A region piloted the "capital credit two-dimensional code", which allows creditors to scan the code to obtain information on the company's contribution history and valuation report summaries, effectively reducing information asymmetry.
2. A "three-dimensional toolkit" for creditor protection
Creditors can comprehensively utilize a variety of tools to prevent and control risks:
Capital contribution defect guarantee clause: agree in the contract that creditors can directly claim rights from shareholders if their capital contribution is inaccurate; financial supervision clause: agree in major contracts on the creditor's right to enquire into the company's finances; and accelerated maturity waiver: make clear that the shareholder's obligation to contribute capital expires earlier when the company fails to meet its debt obligations on time ( Attention needs to be paid to the coordination with the statutory acceleration conditions).
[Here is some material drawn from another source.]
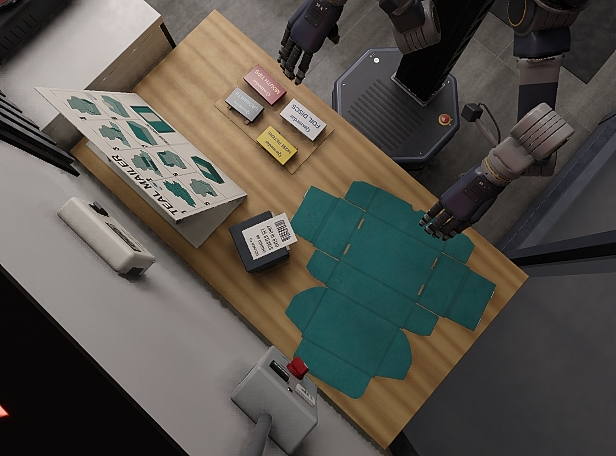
(III) Synergistic Optimization of Judicial and Regulatory Control
1. Typological Construction of Adjudication Rules
The Supreme Court should clarify the following adjudication standards through guiding cases:
Overvaluation of Non-Monetary Contributions: if the appraised value exceeds the actual value by more than 20%, it is presumed to be overvalued; Reasonableness of Capital Contribution Period: if the period of contribution is more than the normal lifespan of the shareholders, it is presumed to be unreasonable; Directors' Obligation to Call for Contributions: if the notice of call for contribution is not issued within 1 month after the expiry of the period of contribution, it is presumed to be unreasonable. Reasonableness of contribution period: it is deemed unreasonable if the contribution period exceeds the normal life cycle of a shareholder.
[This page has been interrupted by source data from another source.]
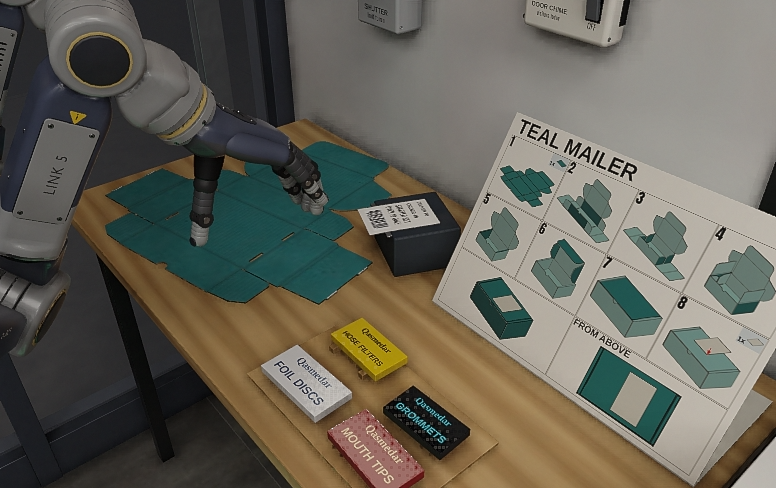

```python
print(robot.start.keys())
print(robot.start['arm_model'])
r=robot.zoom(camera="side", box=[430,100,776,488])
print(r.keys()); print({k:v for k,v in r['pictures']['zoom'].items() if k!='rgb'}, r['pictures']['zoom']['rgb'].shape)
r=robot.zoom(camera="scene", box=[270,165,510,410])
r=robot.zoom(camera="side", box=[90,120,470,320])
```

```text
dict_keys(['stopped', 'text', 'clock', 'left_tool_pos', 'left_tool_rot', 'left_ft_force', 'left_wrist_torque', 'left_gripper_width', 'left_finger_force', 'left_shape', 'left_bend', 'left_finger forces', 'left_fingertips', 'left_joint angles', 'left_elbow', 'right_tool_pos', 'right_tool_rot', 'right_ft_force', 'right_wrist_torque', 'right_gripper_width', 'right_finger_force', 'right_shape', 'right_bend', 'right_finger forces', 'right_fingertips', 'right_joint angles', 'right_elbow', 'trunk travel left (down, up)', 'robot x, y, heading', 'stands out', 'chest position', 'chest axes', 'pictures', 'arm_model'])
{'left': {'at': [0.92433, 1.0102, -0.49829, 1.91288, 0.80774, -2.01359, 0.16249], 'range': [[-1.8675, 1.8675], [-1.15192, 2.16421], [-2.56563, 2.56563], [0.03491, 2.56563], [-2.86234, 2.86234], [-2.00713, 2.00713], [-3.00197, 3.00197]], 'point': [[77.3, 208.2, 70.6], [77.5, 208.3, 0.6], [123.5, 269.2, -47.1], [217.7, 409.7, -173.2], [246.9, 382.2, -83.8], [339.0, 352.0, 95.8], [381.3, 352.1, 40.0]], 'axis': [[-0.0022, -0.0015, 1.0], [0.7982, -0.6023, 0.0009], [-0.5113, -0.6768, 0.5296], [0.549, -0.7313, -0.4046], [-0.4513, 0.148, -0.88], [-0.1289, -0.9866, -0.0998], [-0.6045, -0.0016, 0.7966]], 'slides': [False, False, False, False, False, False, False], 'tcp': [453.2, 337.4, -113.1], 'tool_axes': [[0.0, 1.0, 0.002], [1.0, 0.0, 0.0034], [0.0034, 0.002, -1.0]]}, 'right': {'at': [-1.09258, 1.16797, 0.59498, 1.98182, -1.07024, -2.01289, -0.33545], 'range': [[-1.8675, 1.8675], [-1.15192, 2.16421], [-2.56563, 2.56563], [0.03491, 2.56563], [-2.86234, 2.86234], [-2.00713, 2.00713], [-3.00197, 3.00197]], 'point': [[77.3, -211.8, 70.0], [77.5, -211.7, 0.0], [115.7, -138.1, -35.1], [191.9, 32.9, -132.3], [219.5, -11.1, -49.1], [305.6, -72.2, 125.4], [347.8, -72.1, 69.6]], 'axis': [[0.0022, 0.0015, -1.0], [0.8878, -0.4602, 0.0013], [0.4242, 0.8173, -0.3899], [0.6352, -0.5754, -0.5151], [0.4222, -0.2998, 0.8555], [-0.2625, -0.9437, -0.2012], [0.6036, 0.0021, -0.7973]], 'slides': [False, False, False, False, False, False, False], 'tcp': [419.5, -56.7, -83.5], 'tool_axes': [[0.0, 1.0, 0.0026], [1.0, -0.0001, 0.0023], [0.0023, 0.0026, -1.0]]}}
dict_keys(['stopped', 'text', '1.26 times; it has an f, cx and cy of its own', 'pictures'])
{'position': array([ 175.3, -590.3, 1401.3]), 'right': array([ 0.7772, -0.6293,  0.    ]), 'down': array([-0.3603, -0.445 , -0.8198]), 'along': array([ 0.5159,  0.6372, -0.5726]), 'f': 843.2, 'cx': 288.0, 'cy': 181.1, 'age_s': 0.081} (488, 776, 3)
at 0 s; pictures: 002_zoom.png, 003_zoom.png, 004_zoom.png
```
2. Digital Transformation of Regulatory Mechanisms
It is proposed to build a "capital contribution risk early warning platform" to identify high-risk behaviors through big data analysis:
Abnormal Indicators: the difference between the registered capital and paid-in capital exceeds RMB 50 million and the period exceeds 5 years; Related Alert: the same shareholder has a record of defective capital contribution in more than 3 companies; Behavioral Recognition: frequent changes in the registered capital within a short period of time and the paid-in capital is zero.
The platform can be docked with the credit system to implement joint disciplinary measures for high-risk subjects, such as restricting the directors and supervisors from serving as directors and supervisors, and controlling the amount of financing.
V. Conclusion:Reconstruction of Capital Credit and Modernization of Company Law
The evolution of the company capital contribution system has always been centered on the value balance of "efficiency and security".2024 The revision of the Company Law has constructed a more sophisticated risk prevention and control system through institutional innovation, but in the face of the complexity of the business practice, it is still necessary to seek breakthroughs in theoretical innovation and institutional improvement. In the future, the development of company law should further strengthen the concept of "substantial credit of capital", and through the multiple synergies of corporate governance, judicial remedies and regulatory innovations, build the cornerstone of capital credit of the company, and provide a solid institutional guarantee for the high-quality development of the market economy.